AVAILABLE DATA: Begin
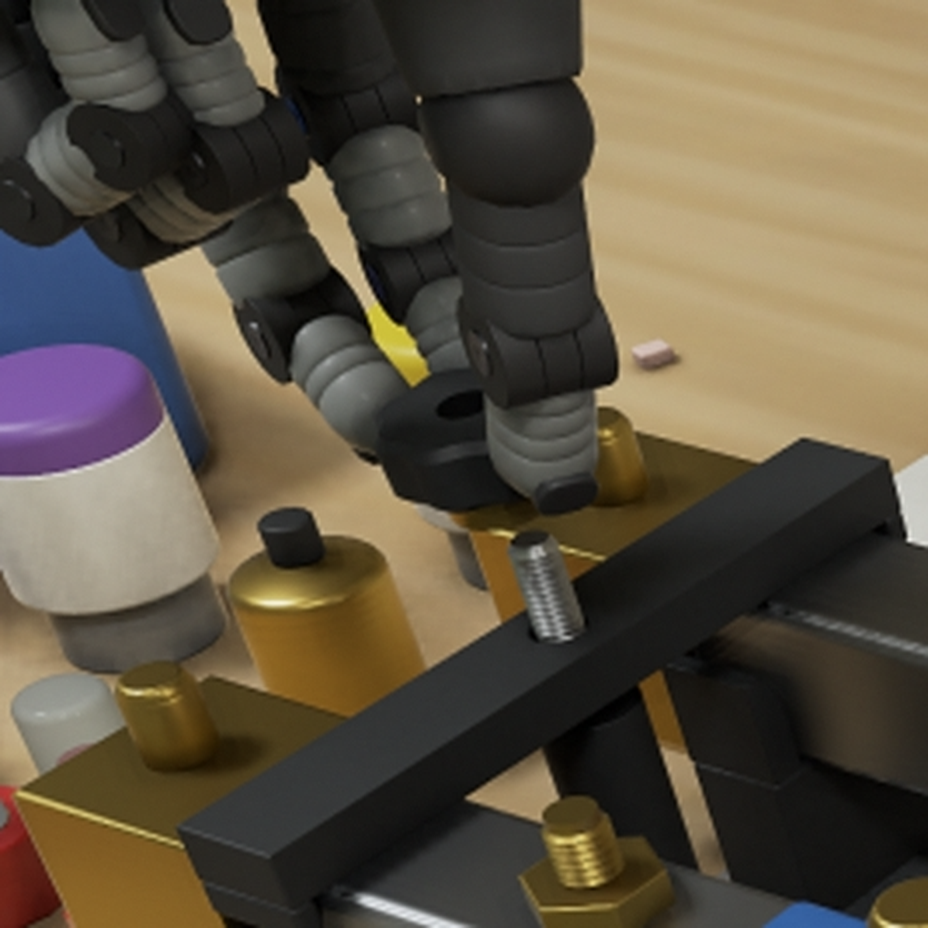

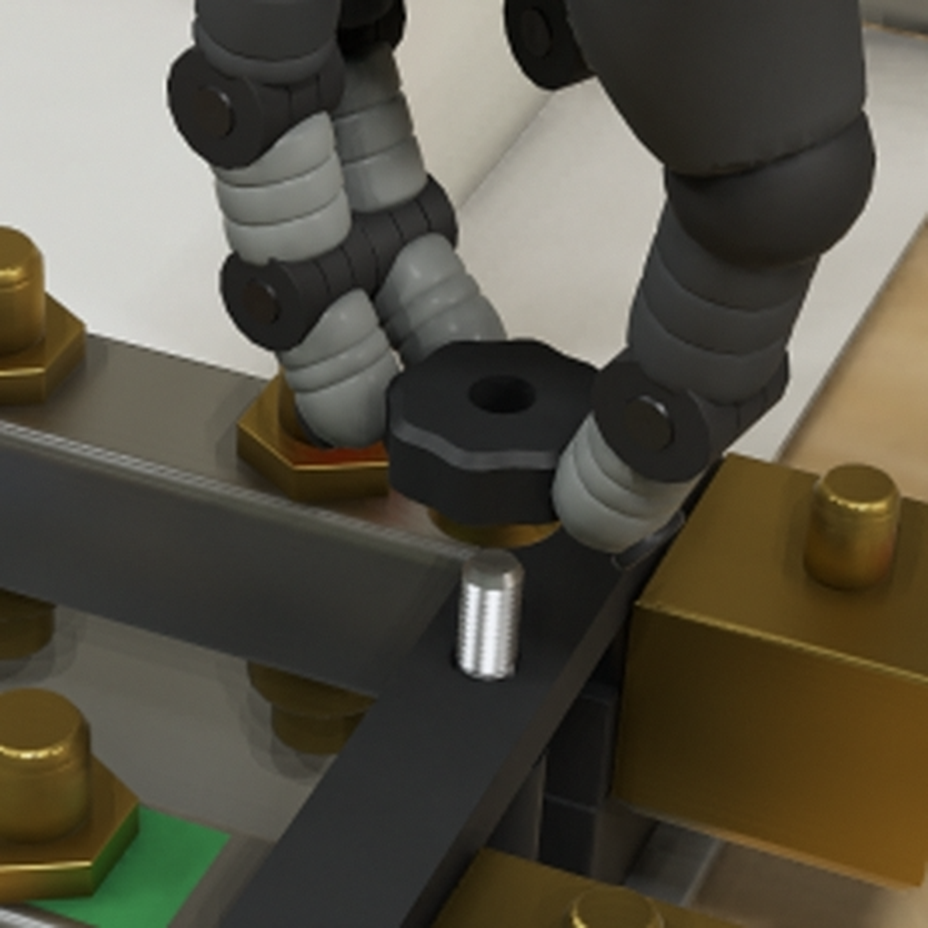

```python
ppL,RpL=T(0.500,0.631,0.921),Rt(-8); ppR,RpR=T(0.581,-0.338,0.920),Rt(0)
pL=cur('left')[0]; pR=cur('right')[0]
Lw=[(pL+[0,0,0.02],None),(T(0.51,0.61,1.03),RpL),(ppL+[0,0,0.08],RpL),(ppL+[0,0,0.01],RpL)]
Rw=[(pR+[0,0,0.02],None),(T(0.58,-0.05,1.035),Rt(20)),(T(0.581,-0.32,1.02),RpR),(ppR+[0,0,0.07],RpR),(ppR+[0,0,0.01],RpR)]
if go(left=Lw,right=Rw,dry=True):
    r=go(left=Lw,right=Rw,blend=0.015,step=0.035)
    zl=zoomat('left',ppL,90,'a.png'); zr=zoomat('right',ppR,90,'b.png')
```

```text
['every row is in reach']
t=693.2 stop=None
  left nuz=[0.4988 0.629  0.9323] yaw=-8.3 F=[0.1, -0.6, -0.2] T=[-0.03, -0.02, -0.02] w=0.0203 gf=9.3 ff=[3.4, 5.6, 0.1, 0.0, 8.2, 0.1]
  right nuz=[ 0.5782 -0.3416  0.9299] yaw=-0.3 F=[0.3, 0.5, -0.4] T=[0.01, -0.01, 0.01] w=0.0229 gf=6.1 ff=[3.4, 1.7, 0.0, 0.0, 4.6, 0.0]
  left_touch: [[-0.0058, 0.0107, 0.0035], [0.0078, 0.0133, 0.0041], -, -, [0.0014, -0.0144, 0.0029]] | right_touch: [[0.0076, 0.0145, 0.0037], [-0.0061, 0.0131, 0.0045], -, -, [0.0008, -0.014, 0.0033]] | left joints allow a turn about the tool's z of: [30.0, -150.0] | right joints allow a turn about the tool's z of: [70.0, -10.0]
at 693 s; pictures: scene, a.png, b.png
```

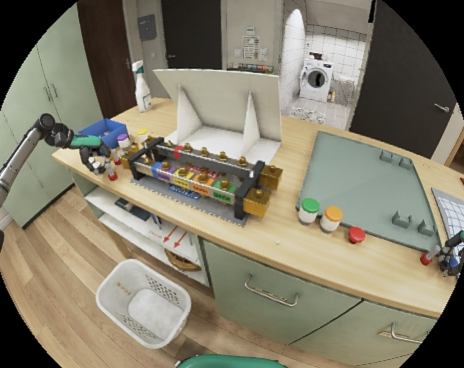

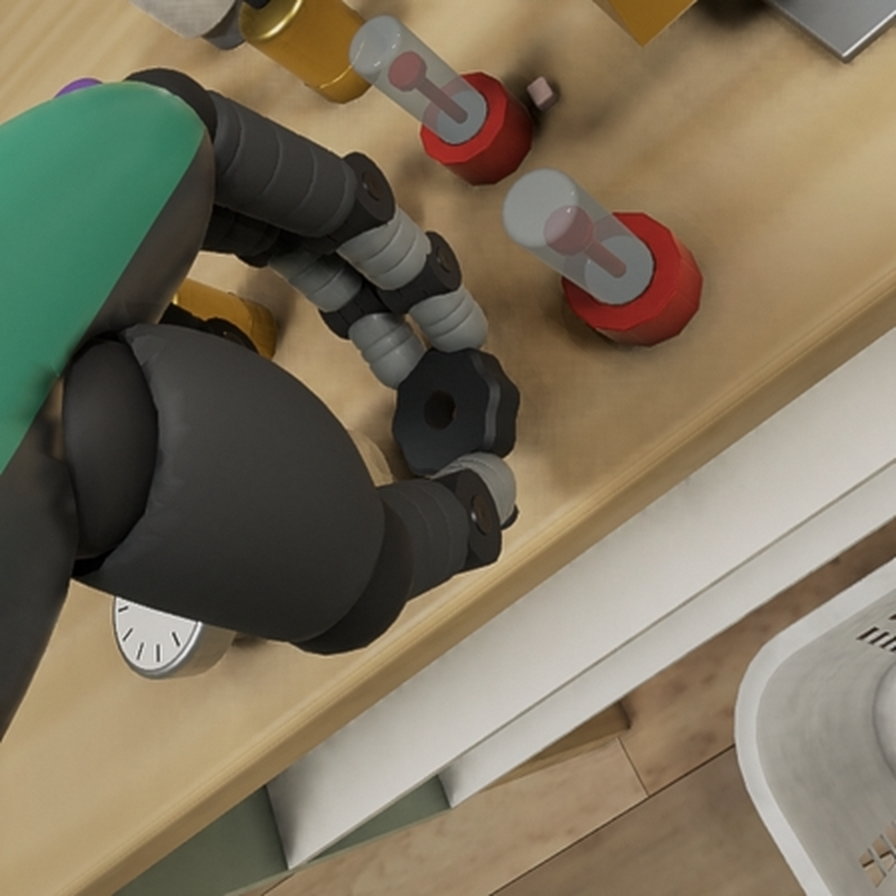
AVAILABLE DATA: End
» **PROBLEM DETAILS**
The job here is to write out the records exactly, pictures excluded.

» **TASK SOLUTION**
```python
ppL,RpL=T(0.500,0.631,0.921),Rt(-8); ppR,RpR=T(0.581,-0.338,0.920),Rt(0)
pL=cur('left')[0]; pR=cur('right')[0]
Lw=[(pL+[0,0,0.02],None),(T(0.51,0.61,1.03),RpL),(ppL+[0,0,0.08],RpL),(ppL+[0,0,0.01],RpL)]
Rw=[(pR+[0,0,0.02],None),(T(0.58,-0.05,1.035),Rt(20)),(T(0.581,-0.32,1.02),RpR),(ppR+[0,0,0.07],RpR),(ppR+[0,0,0.01],RpR)]
if go(left=Lw,right=Rw,dry=True):
    r=go(left=Lw,right=Rw,blend=0.015,step=0.035)
    zl=zoomat('left',ppL,90,'a.png'); zr=zoomat('right',ppR,90,'b.png')
```

```text
['every row is in reach']
t=693.2 stop=None
  left nuz=[0.4988 0.629  0.9323] yaw=-8.3 F=[0.1, -0.6, -0.2] T=[-0.03, -0.02, -0.02] w=0.0203 gf=9.3 ff=[3.4, 5.6, 0.1, 0.0, 8.2, 0.1]
  right nuz=[ 0.5782 -0.3416  0.9299] yaw=-0.3 F=[0.3, 0.5, -0.4] T=[0.01, -0.01, 0.01] w=0.0229 gf=6.1 ff=[3.4, 1.7, 0.0, 0.0, 4.6, 0.0]
  left_touch: [[-0.0058, 0.0107, 0.0035], [0.0078, 0.0133, 0.0041], -, -, [0.0014, -0.0144, 0.0029]] | right_touch: [[0.0076, 0.0145, 0.0037], [-0.0061, 0.0131, 0.0045], -, -, [0.0008, -0.014, 0.0033]] | left joints allow a turn about the tool's z of: [30.0, -150.0] | right joints allow a turn about the tool's z of: [70.0, -10.0]
at 693 s; pictures: scene, a.png, b.png
```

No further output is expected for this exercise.